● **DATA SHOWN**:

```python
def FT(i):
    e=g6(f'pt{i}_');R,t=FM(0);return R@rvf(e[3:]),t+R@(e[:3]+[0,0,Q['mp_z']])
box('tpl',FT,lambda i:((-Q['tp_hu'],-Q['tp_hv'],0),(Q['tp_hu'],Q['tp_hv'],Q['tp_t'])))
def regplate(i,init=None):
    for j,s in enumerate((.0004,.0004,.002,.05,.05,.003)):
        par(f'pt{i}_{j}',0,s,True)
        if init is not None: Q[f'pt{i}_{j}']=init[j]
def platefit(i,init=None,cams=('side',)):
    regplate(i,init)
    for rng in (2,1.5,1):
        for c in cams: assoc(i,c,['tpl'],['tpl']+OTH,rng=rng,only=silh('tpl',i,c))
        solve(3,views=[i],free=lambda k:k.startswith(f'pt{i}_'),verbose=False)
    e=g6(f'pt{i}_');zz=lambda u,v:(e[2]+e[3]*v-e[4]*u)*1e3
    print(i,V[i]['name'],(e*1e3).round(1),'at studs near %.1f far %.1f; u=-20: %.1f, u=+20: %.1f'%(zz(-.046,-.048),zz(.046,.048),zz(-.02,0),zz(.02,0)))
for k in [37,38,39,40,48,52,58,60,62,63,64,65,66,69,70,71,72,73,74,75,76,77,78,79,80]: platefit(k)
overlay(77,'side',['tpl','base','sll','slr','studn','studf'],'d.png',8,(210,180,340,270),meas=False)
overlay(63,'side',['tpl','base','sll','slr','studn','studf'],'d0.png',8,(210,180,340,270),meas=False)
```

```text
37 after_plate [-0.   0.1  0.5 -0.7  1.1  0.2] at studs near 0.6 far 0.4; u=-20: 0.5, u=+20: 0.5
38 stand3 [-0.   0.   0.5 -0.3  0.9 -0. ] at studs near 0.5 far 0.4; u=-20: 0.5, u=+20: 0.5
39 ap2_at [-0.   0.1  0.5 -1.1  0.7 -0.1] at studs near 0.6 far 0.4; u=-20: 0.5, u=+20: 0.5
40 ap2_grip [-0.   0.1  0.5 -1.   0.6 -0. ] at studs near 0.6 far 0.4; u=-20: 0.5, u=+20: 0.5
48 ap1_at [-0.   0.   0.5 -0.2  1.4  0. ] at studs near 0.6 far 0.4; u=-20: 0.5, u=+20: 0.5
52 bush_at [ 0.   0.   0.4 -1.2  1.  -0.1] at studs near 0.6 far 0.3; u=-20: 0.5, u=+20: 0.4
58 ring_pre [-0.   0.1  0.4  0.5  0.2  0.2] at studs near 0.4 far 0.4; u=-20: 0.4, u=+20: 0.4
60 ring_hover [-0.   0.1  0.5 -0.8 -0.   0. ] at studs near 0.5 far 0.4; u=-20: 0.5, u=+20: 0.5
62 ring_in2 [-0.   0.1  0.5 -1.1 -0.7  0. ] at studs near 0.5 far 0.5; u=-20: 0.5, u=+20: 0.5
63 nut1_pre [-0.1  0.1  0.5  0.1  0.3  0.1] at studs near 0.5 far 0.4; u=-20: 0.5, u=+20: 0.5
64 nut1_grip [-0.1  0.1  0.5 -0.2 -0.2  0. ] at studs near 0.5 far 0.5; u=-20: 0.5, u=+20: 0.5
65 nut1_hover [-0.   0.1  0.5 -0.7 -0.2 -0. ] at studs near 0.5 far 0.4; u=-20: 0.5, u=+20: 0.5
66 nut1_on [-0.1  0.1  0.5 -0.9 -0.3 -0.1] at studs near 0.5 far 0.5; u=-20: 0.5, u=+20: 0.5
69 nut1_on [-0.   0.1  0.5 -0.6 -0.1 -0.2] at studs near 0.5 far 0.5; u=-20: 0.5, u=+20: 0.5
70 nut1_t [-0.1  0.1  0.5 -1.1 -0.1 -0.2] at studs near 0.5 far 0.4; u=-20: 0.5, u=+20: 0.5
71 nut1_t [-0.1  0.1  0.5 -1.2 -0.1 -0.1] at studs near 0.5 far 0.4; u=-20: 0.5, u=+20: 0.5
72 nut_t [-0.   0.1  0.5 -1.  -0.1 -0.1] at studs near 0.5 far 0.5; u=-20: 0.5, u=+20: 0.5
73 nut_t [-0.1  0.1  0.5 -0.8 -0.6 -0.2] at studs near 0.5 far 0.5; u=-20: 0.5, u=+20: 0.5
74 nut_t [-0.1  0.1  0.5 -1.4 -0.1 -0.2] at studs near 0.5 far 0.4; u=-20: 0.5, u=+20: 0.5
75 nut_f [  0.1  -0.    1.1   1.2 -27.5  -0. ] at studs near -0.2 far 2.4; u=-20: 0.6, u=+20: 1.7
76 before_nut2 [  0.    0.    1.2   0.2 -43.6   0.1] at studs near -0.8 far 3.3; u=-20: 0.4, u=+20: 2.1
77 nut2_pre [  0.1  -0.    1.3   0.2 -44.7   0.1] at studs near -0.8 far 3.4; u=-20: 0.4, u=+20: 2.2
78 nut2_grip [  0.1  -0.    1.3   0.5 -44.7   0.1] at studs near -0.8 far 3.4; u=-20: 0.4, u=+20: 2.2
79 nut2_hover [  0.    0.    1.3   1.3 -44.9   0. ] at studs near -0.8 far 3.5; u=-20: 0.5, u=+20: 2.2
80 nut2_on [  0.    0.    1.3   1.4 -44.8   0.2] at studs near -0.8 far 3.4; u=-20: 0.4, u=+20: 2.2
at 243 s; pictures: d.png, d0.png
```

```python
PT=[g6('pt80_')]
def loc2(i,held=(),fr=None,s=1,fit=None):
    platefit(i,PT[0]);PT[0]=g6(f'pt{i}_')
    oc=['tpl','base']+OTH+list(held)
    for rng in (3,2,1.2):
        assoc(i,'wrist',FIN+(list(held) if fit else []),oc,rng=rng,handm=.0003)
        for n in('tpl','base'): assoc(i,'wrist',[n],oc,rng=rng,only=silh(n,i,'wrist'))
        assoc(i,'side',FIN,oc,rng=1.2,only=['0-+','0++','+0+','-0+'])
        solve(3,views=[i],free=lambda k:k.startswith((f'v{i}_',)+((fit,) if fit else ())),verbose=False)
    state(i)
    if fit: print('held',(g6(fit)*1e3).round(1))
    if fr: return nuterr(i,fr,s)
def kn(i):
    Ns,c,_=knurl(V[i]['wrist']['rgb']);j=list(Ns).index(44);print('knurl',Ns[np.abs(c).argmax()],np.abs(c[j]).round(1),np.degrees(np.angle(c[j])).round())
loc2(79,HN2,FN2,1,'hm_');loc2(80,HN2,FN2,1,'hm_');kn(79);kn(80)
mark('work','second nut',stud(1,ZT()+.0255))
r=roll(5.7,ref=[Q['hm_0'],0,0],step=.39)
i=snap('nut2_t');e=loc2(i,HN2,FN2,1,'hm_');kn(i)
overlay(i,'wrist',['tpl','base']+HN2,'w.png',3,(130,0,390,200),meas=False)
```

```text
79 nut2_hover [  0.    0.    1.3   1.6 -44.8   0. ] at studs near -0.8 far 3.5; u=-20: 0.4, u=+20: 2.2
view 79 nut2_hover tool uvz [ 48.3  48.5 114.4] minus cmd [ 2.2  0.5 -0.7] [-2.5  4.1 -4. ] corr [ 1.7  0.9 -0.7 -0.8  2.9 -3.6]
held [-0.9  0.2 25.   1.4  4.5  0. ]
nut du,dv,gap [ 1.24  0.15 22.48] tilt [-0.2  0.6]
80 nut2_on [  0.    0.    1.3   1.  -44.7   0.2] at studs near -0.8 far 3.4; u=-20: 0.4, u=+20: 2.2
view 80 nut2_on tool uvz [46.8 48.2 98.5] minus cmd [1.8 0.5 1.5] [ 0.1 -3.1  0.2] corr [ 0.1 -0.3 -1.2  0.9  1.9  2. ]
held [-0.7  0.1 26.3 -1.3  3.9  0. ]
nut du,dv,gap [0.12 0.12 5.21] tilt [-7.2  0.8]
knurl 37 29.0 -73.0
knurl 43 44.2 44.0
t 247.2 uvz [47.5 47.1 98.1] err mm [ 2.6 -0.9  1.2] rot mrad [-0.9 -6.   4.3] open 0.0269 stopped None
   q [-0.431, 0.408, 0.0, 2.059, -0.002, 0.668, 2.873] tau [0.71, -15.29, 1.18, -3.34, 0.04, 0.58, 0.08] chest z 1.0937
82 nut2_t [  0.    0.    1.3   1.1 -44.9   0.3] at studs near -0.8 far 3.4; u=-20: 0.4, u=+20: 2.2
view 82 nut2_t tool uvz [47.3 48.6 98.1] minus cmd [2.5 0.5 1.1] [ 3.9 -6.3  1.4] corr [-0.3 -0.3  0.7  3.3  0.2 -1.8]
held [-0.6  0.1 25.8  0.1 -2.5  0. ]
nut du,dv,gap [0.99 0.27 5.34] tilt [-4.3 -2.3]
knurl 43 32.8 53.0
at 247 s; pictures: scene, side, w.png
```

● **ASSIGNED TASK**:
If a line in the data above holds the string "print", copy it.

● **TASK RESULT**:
    print(i,V[i]['name'],(e*1e3).round(1),'at studs near %.1f far %.1f; u=-20: %.1f, u=+20: %.1f'%(zz(-.046,-.048),zz(.046,.048),zz(-.02,0),zz(.02,0)))
    if fit: print('held',(g6(fit)*1e3).round(1))
    Ns,c,_=knurl(V[i]['wrist']['rgb']);j=list(Ns).index(44);print('knurl',Ns[np.abs(c).argmax()],np.abs(c[j]).round(1),np.degrees(np.angle(c[j])).round())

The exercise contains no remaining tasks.